Give a special hug and kiss to your little one and realize that you are blessed.  For those who have lost their little angels, know that you are not alone and that you have support around you.

This post is dedicated to the memory of Maya.  May she watch over her parents, brother and sister.

May 19

Natara had her follow-up appointment with the eye doctor to see if the glasses were working.  In only two short months, her eyesight is almost equal now with her glasses on.  Thankfully, Natara doesn’t need to move to a patch now because the glasses are improving her eyesight.

The next three years are crucial and she needs to wear those glasses 24/7.  I am so thrilled that we are seeing improvements and she loves wearing those glasses because she “looks like mommy” and she is “growing up”.

Keep up the good work baby girl!!!!

May 16

Time can be beautiful.  You watch your life around you develop into something so spectacular beyond your wildest dreams.  You develop as a person, and with your spouse and family; you evolve together into a stronger sense of being.

However, time can also be very challenging; especially when you feel you don’t have enough of it.  Am I alone out there?  I feel like I just don’t have enough time at all to do anything.  I have a “to do list” about two miles long.  I have piles of laundry waiting to be done because nobody has time to fold them.  I spend everyday trying to get my house organized; only to have a tornado of toys storm through it an hour later.

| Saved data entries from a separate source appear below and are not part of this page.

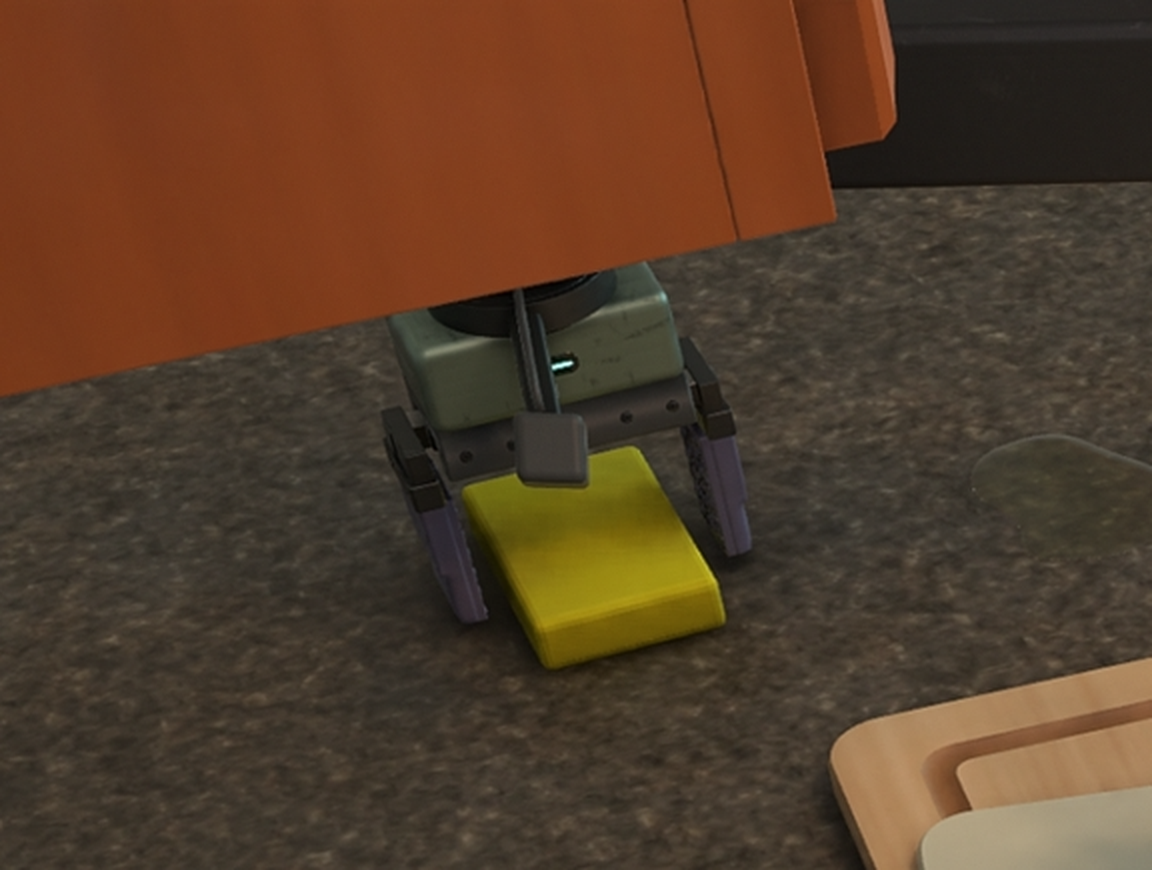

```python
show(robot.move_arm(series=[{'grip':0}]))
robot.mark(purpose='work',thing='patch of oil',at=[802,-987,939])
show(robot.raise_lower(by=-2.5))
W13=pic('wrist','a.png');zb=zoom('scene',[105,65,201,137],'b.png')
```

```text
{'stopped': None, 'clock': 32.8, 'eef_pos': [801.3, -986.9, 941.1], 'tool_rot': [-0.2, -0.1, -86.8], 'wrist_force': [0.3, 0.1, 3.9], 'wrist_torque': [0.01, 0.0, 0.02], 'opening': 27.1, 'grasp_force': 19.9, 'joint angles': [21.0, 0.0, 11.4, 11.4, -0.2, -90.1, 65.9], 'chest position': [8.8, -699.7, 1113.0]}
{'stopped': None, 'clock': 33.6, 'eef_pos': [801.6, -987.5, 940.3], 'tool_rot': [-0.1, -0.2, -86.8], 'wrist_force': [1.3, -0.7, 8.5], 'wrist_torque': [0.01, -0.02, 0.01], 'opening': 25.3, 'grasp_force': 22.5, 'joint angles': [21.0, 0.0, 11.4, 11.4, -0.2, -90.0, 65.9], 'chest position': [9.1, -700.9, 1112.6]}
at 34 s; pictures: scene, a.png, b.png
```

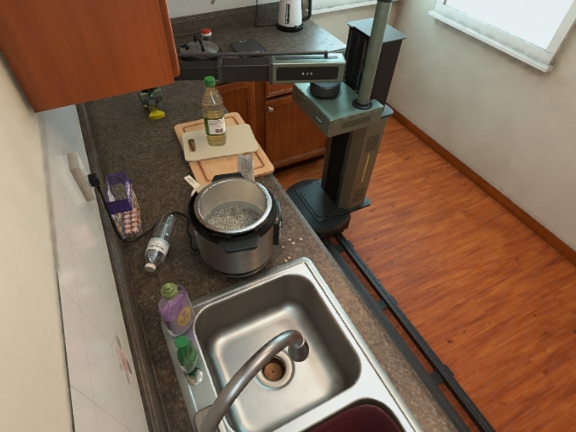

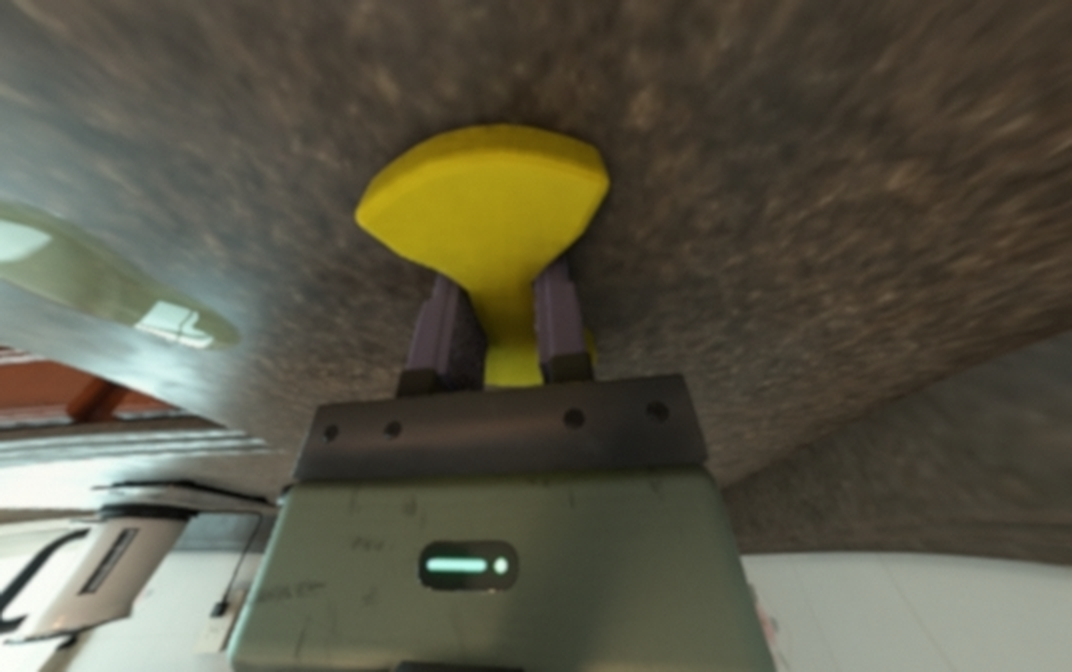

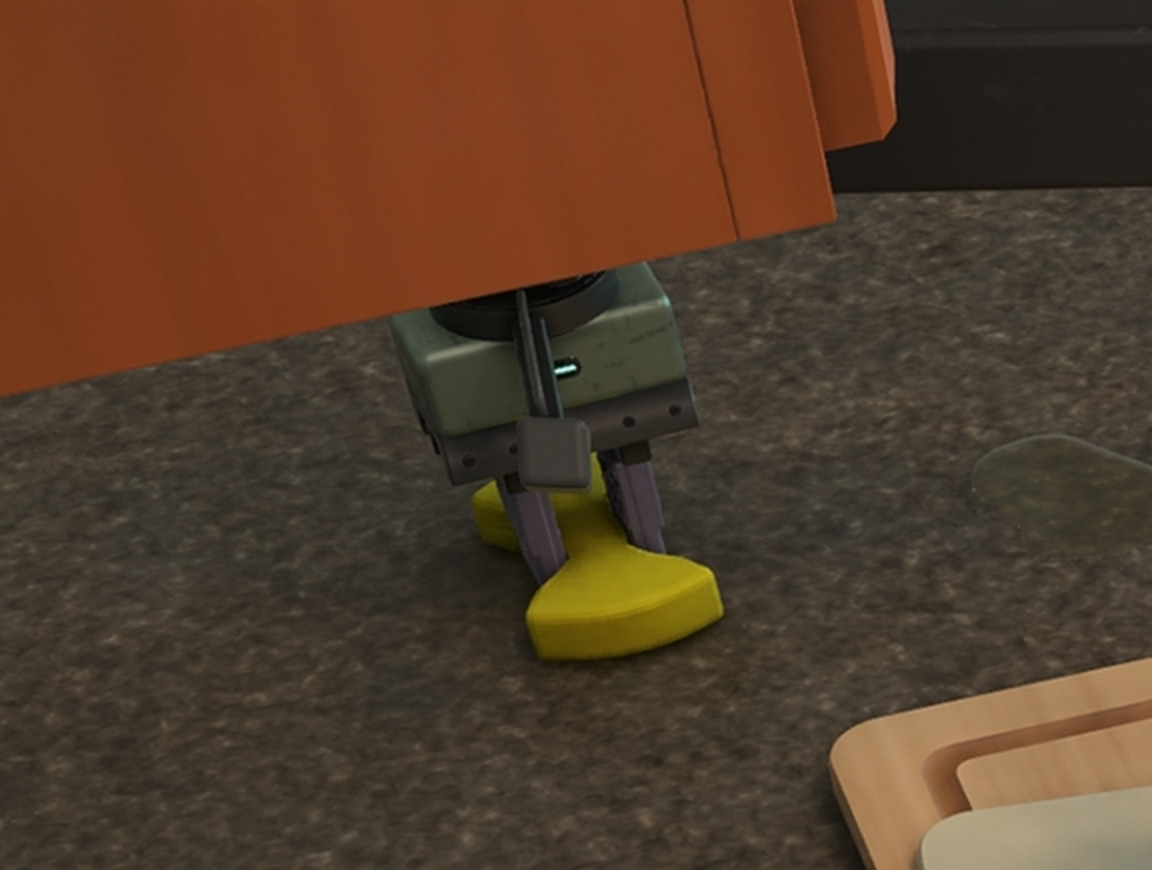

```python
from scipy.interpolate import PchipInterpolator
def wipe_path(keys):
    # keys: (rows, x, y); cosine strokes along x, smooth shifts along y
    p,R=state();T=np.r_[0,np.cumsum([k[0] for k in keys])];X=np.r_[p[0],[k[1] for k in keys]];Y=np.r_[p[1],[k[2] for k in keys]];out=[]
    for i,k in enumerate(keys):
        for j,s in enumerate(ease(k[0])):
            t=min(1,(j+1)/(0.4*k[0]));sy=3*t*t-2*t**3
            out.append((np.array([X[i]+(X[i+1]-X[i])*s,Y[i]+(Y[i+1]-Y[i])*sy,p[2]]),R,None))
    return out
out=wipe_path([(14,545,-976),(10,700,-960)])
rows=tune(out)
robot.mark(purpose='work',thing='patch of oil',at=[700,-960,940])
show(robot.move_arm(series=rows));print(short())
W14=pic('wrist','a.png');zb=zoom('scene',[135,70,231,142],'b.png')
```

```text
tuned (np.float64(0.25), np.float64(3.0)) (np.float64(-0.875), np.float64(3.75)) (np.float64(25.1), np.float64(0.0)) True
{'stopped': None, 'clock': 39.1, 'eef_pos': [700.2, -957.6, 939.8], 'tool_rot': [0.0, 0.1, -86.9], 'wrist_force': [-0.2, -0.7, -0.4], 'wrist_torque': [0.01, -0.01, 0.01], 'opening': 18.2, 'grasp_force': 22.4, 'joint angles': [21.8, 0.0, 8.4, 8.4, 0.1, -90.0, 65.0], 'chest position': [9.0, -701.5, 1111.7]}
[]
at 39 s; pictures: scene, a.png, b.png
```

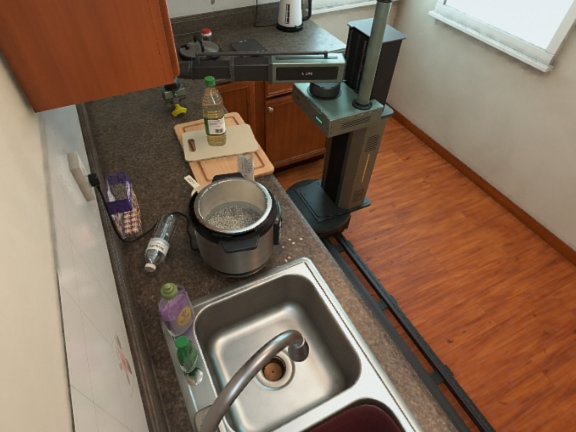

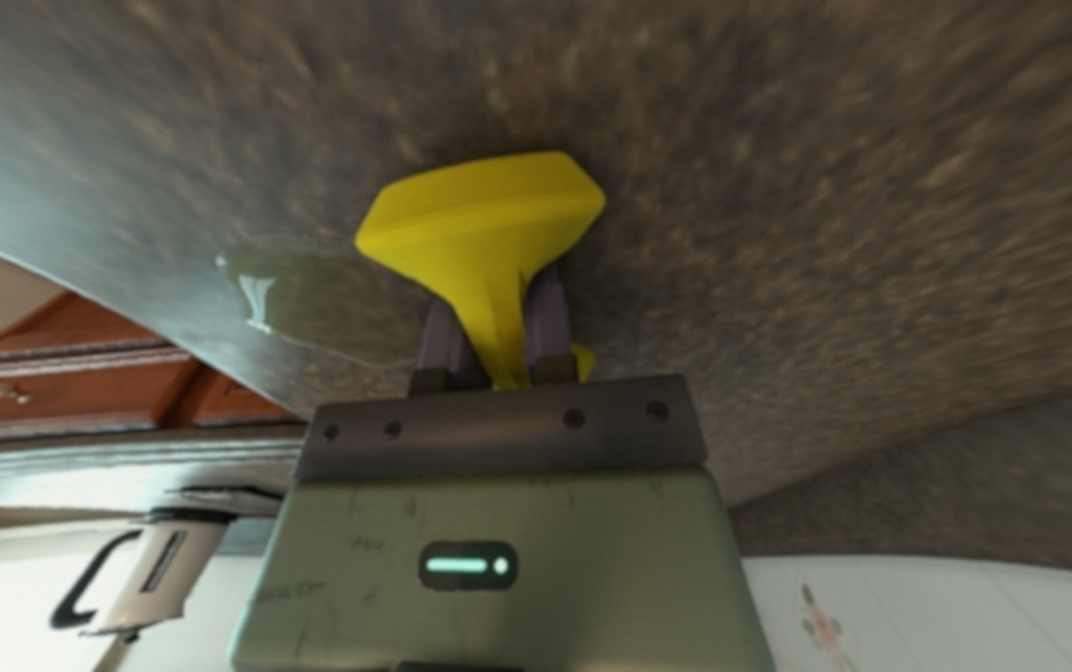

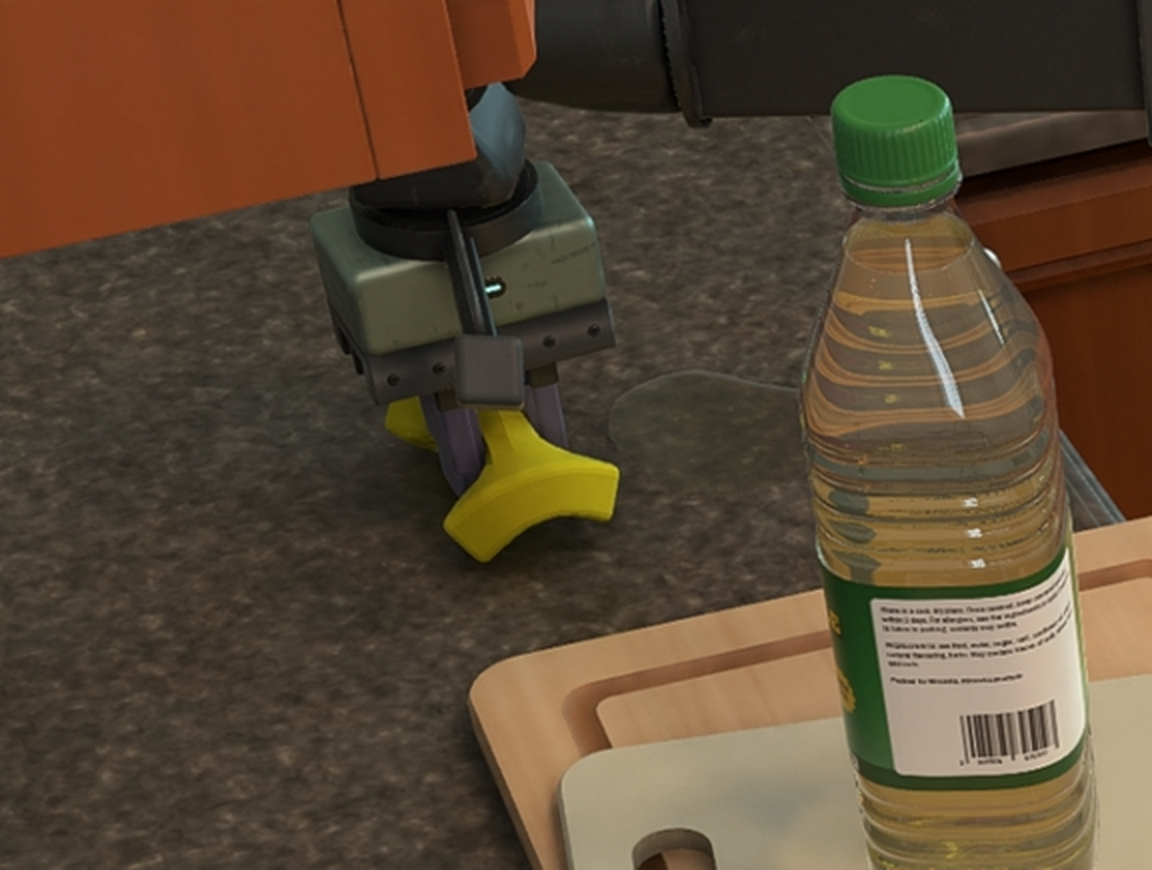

I have a pool full of algae, a garden full of weeds, and a lawn that needs to be mowed.  I have clothes I need to sift through, a new bbq that needs to be put together, and I have to somehow make time to practice fine motor skills with my oldest daughter.

I just wish sometimes there were more hours in the day to get everything accomplished.  I am in no way a control freak, but I do like a certain amount of order in my house to feel satisfied. 

To make matters worse, I really want to try and start exercising.  I just want to feel energized.  But when do I find the time between work, work at home, and spending quality time with the family?  Now thats a great question.

My oldest daughter will be starting school in the fall and it feels like just yesterday I gave birth to her.  Where does the time go?  I can now see why mothers cry as they send their babies off to school.  It is such an overwhelming experience as you go through the motions of everyday life while time passes you by.

Having said this, after ranting and feeling so overwhelmed by lack of time to finish everything in;  I can rest easy in knowing that I have spent the majority of my time with my family; watching my children grow up and putting my family first.  Yes, my house is a mess and I am sure the neighbours think I am lazy.  However, I am sure other parents feel the same sense of time constraints from time to time.

Cherish each moment you have with your family and for yourself.  Even though it is frustrating, chores can go on the back burner.  After twenty years have flown you by, you will only remember the quality times and not the chores.